The conventional bit design approach responsive to limited side loads is to employ short or tapered gage pads to enhance the steerability of the bit. This approach, however, demonstrably lacks the directional stabilization and beneficial borehole condition-enhancing characteristics of the previously-described, elongated, non-aggressive gage pads.
Thus, there is a need in the directional drilling art for a steerable drill bit which provides good directional stability as well as steerability, precludes lateral bit displacement, and maintains borehole quality, all under relatively low side loads.
The present invention comprises a rotary drag bit having a relatively long gage exhibiting varying degrees of aggressiveness at longitudinally separate locations along the gage.
The bit includes a gage comprised of a plurality of circumferentially spaced gage pads separated by intervening, longitudinally extending junk slots, each of the gage pads being comprised of a plurality of longitudinally separate pad segments, each segment of a pad having a different degree of aggressiveness than at least one longitudinally adjacent segment of the same pad.

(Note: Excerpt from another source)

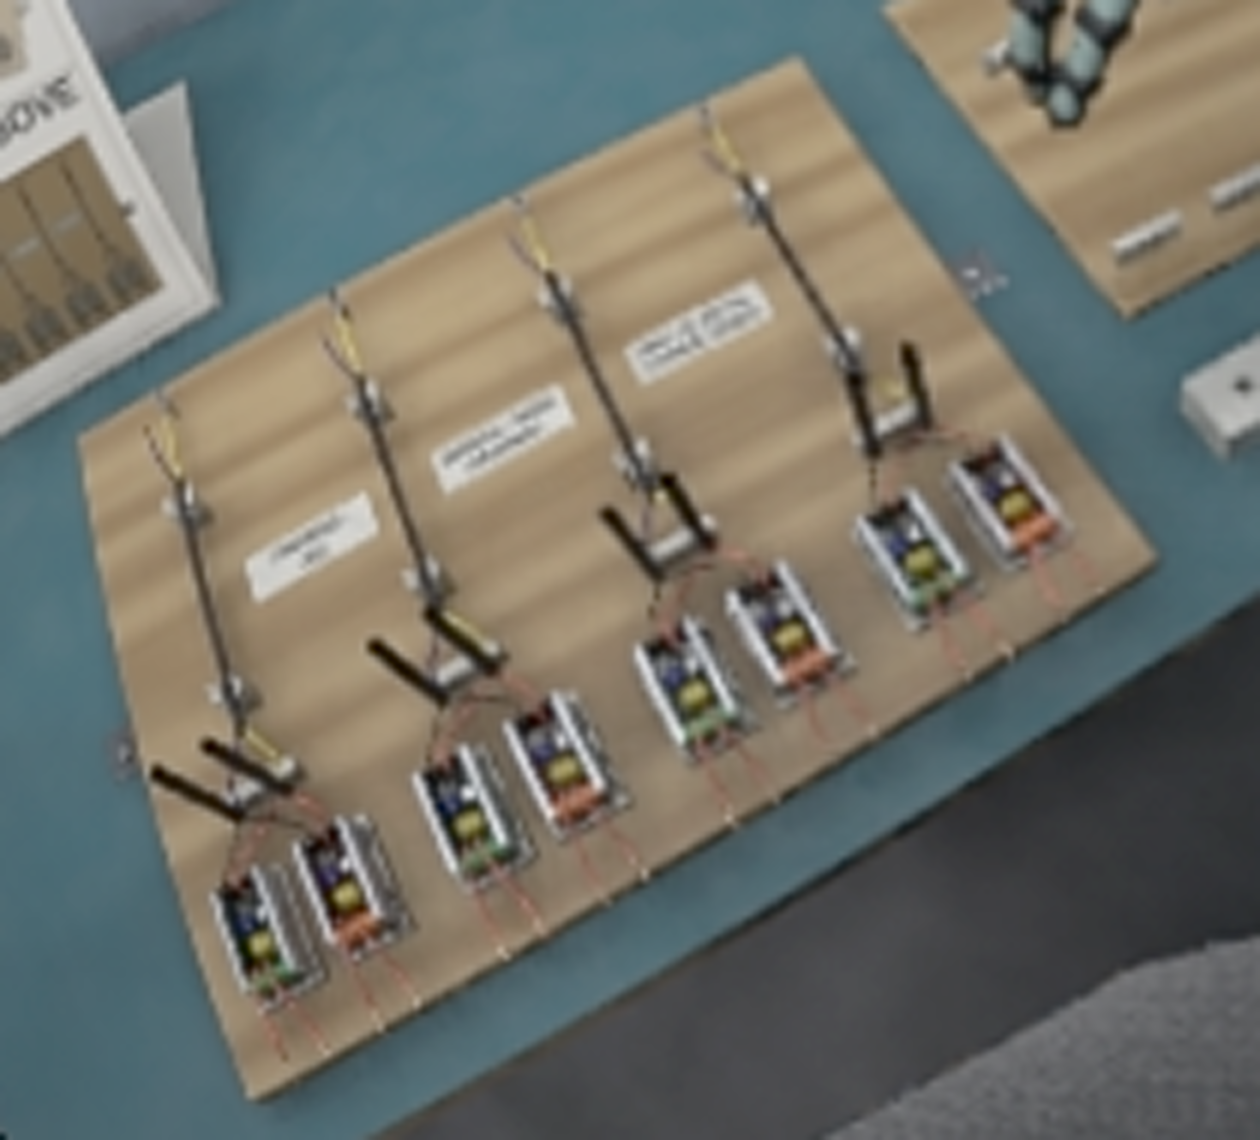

In one embodiment, the leading pad segment of each pad bears superabrasive cutters, such as conventional disc-shaped polycrystalline diamond compact (PDC) cutters comprised of a diamond table mounted to a supporting tungsten carbide (WC) substrate, immediately adjacent the bit face. These cutters may, in fact, be contiguous with and extend without perceptible longitudinal separation from PDC cutters mounted on the face of the bit. Thus, the leading gage segments will cut the formation under combined axial and side loads on the bit, assisting the bit in turning to a new orientation to drill ahead in a new direction. Behind and above leading pad segments (such terms being used with reference to the direction of bit travel), intermediate gage segments are configured as "slick" or cutter devoid, longitudinally extending arcuate surfaces. The intermediate gage pad segments prevent lateral displacement of the bit under pure side loads, their cutter devoid surfaces acting as bearing areas to prevent ledging of the borehole wall. Behind and above intermediate segments are placed trailing gage pad segments carrying superabrasive cutters to ream and condition (smooth) the borehole wall, facilitating smoother application of weight to the bit and better tool face control by markedly reducing the tendency of the BHA to alternately slip and stick, both longitudinally and rotationally, in the borehole. The trailing segments may be tapered radially inwardly as the distance from the bit face increases, if desired, to ensure a smooth borehole wall as the bit travels along an arcuate path while drilling a nonlinear borehole segment.